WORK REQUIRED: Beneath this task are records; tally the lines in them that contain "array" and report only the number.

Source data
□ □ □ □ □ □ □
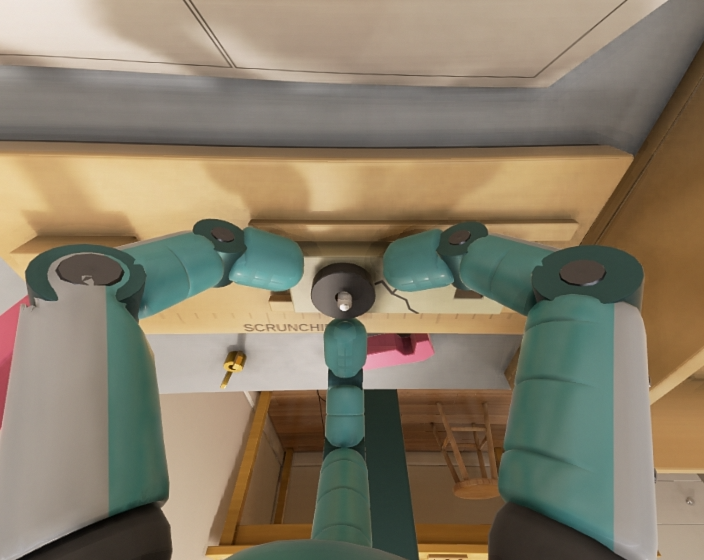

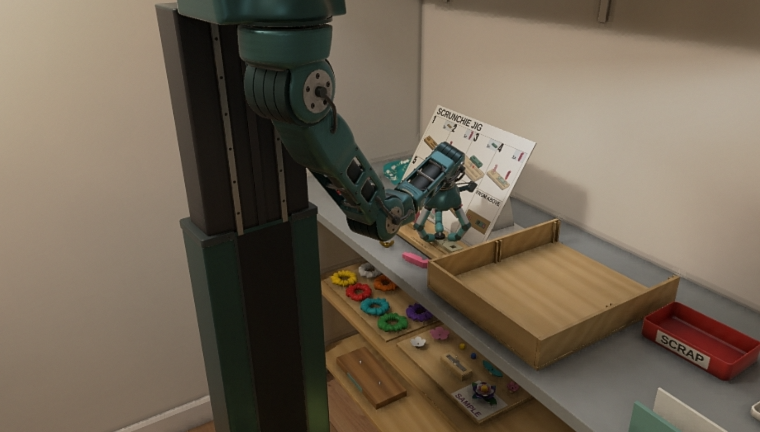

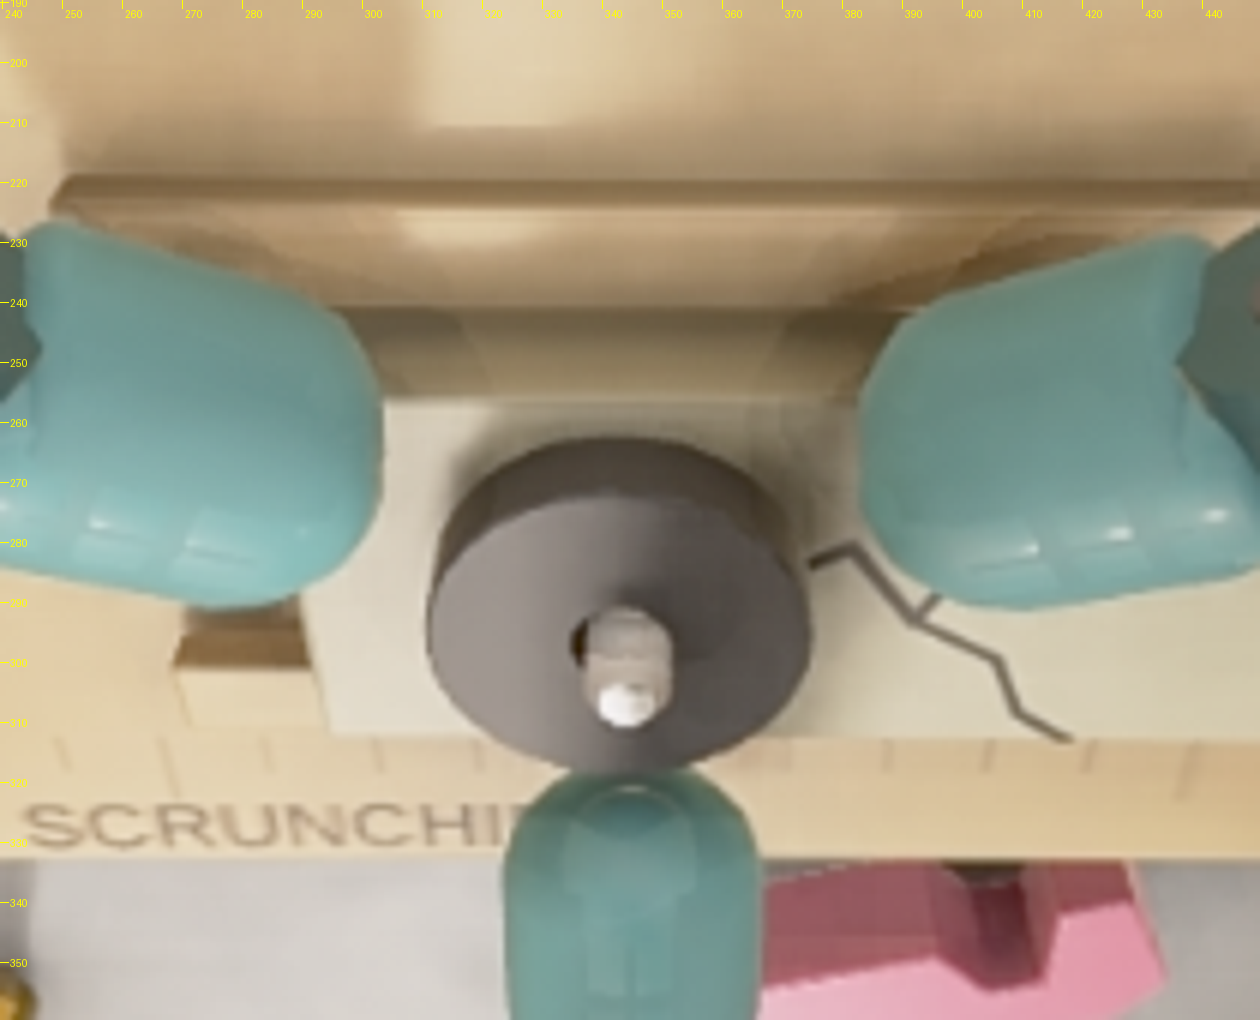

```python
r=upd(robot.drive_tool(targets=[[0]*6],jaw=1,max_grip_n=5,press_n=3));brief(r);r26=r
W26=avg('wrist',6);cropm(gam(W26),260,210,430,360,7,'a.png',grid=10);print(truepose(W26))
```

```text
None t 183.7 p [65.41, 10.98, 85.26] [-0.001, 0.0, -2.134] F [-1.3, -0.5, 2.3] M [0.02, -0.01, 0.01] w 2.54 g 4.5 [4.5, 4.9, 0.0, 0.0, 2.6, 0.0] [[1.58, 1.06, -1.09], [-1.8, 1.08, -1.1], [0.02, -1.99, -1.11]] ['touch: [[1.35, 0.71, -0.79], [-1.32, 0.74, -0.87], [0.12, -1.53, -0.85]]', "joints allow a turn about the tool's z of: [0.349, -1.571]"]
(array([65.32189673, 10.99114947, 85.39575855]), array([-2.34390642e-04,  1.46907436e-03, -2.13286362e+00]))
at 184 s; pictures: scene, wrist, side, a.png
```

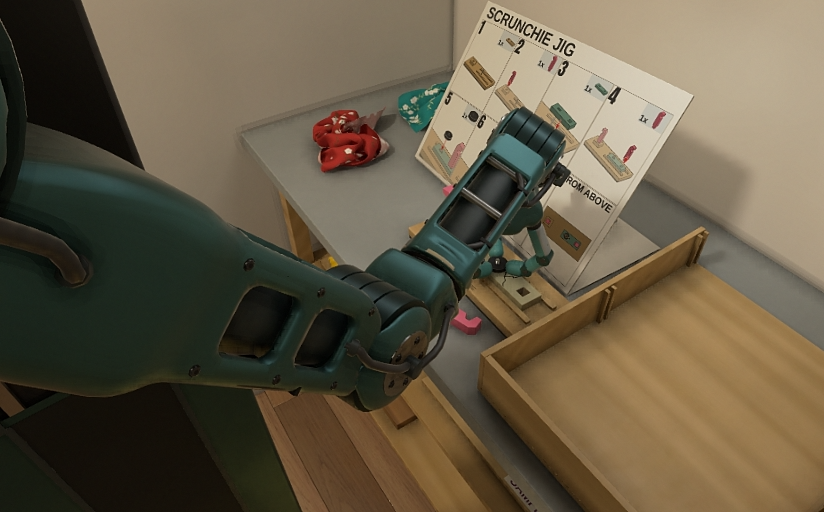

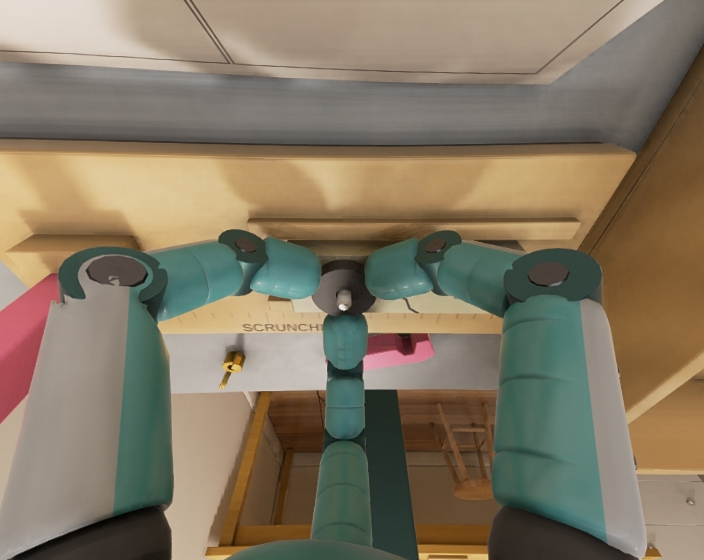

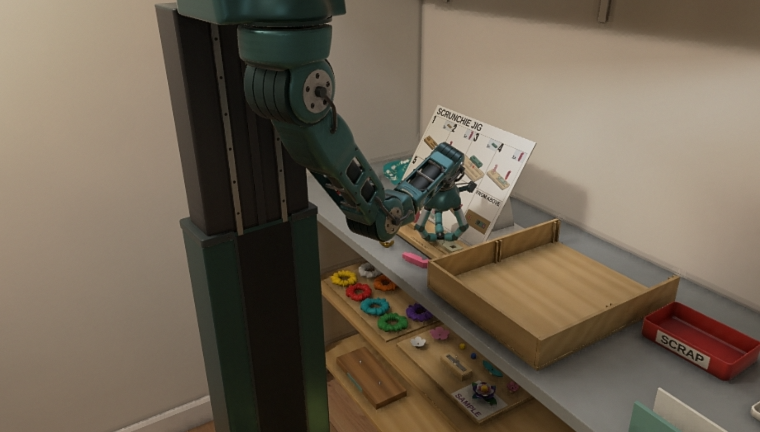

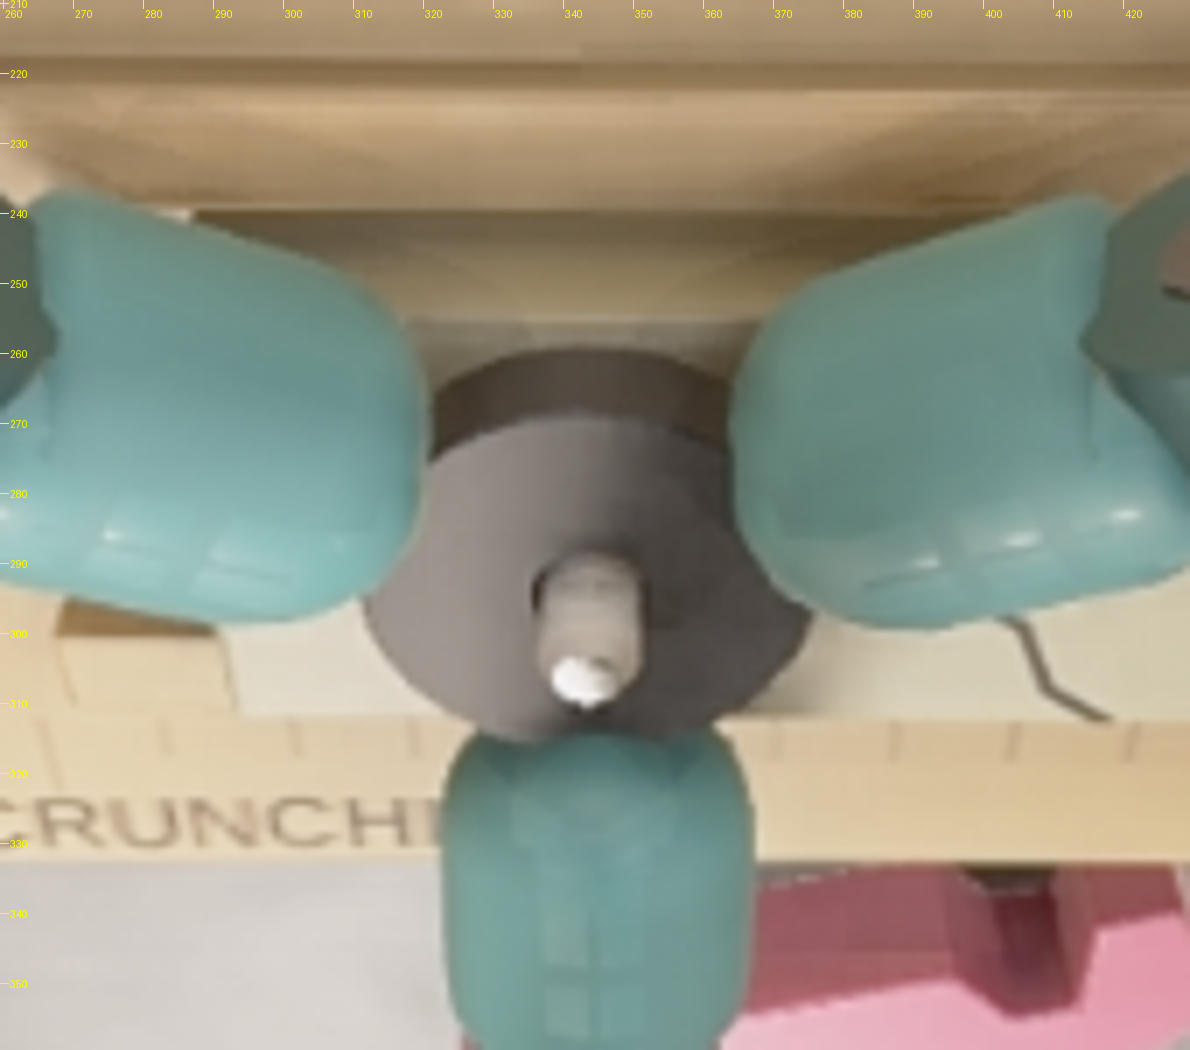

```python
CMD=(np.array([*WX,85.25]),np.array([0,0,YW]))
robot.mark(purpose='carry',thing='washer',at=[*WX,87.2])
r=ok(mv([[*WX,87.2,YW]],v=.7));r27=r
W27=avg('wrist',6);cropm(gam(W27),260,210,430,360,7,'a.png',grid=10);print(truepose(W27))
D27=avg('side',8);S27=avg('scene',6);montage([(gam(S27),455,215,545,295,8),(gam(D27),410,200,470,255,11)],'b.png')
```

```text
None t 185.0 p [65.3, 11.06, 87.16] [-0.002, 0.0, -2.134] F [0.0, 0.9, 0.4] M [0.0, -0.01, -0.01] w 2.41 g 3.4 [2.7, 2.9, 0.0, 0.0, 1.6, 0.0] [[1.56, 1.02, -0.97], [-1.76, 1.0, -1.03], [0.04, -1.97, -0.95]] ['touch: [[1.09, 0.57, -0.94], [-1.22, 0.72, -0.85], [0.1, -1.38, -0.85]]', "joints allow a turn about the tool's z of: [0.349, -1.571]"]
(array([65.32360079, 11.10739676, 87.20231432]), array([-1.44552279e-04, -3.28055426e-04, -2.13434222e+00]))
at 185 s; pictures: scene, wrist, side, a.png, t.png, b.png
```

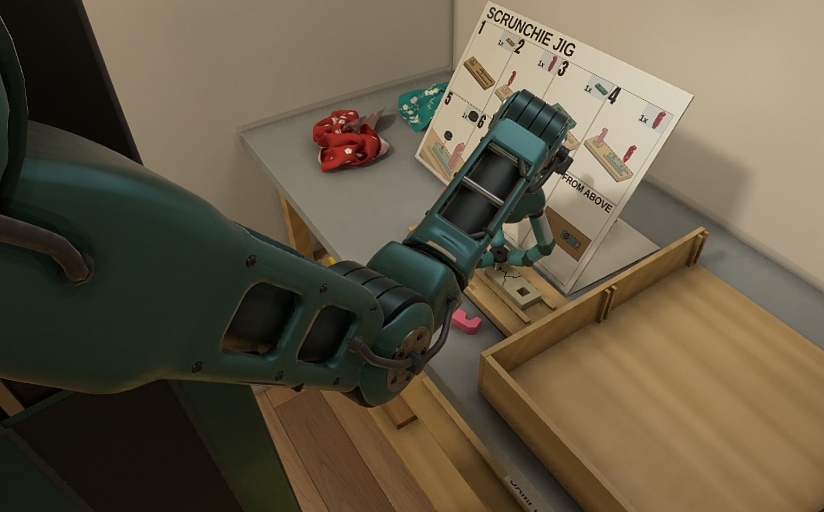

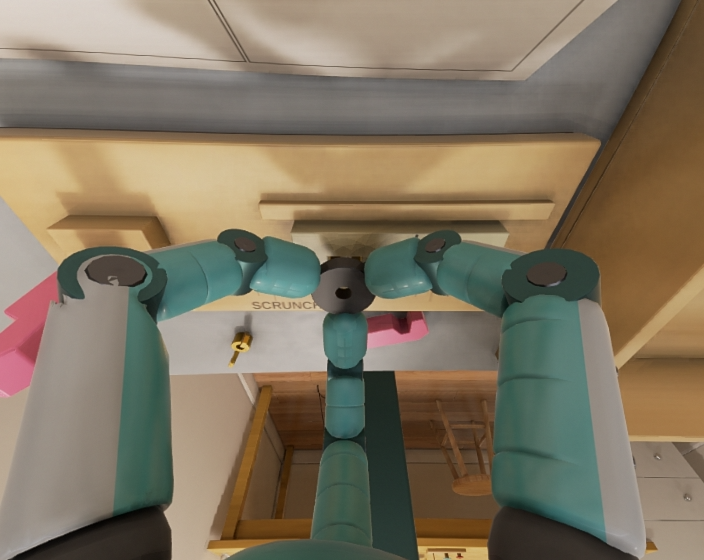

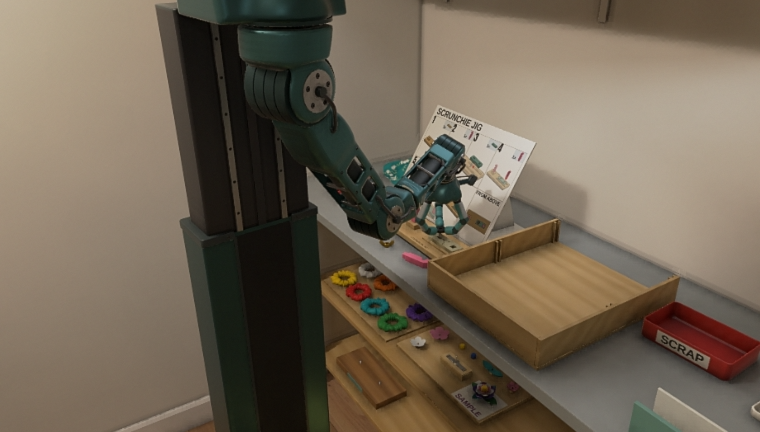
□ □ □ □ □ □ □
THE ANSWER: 3